韓米は、THAAD配備は「朝鮮の核兵器とミサイルの脅威」への対応を目的としており、「第三国を念頭に置くものではない」と何度も強調している。呂氏は「米国の韓国へのTHAAD配備は、対話と交渉により問題を解決しようとする各国の努力に背き、半島情勢に新たな不確定要素を追加することになる。これはアジア太平洋、特に北東アジアの安全と安定を損ねる。THAADのカバー範囲は半島の防衛の需要を大きく上回る。米国の韓国へのTHAAD配備は、朝鮮だけを念頭に置くのではなく、中ロを脅かすことになる。これは北東アジア情勢をより複雑化させ、混乱を引き起こす。地域と世界の平和と安定に悪影響を及ぼす」と話した。
日本がTHAADを歓迎、秘められた下心
米韓がTHAAD配備の决定を発表した同日、日本の萩生田光一官房副長官は記者会見で歓迎と支持を表明し、「米韓間の協力が進むことは地域の平和と安定に資するものであり、日本としてもこの决定を支持する」と述べた。中谷元防衛省は以前、米ハワイを訪問した際に、自衛隊がTHAAD導入を検討中だと述べた。

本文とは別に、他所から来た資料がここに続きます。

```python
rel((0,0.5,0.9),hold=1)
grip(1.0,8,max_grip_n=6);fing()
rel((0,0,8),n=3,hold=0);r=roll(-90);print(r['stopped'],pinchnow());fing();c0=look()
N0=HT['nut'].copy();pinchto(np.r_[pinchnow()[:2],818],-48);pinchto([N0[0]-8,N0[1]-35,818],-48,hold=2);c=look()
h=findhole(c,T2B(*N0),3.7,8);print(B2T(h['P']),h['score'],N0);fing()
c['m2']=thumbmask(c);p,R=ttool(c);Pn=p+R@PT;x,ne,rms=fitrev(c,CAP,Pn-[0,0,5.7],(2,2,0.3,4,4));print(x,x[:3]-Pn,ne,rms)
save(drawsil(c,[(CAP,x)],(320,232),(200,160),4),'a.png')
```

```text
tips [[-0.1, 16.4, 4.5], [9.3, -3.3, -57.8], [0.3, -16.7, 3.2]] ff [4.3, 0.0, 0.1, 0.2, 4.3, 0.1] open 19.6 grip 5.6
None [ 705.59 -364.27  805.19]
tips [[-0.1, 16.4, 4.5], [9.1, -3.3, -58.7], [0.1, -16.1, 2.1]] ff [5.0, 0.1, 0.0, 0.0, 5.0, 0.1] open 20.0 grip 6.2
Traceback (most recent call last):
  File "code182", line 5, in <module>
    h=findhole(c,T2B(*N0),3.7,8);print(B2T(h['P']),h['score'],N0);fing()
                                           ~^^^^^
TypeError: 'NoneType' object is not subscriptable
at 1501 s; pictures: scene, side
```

日本はなぜTHAADにこれほど積極的な反応を示しているのだろうか?呂氏は「2014年12月に、米日韓は朝鮮の核・ミサイルの脅威に関する3カ国の情報共有協定を締結していた。韓国と日本は2015年末、政府レベルで慰安婦問題で合意に達した。この2件は、米日韓の軍事・安全協力関係の強化に対して、重要なきっかけを与えた。日本が米国による朝鮮半島へのTHAAD配備を積極的に支持する主な目的は、米日韓のミサイル防衛連盟を構築し、米日間の軍事同盟関係を強化し、日韓軍事秘密保護協定に調印し、長く計画されてきた日韓軍事協力関係を構築することで、米日韓のアジアにおける軍事・安全協力関係を全面的に構築し、中国とロシアをけん制することだ。しかし日韓の安全協力にとって、歴史問題、領土問題、韓国人のTHAAD配備への強い反発などが大きな障害物となり、成功は難しいだろう」と指摘した。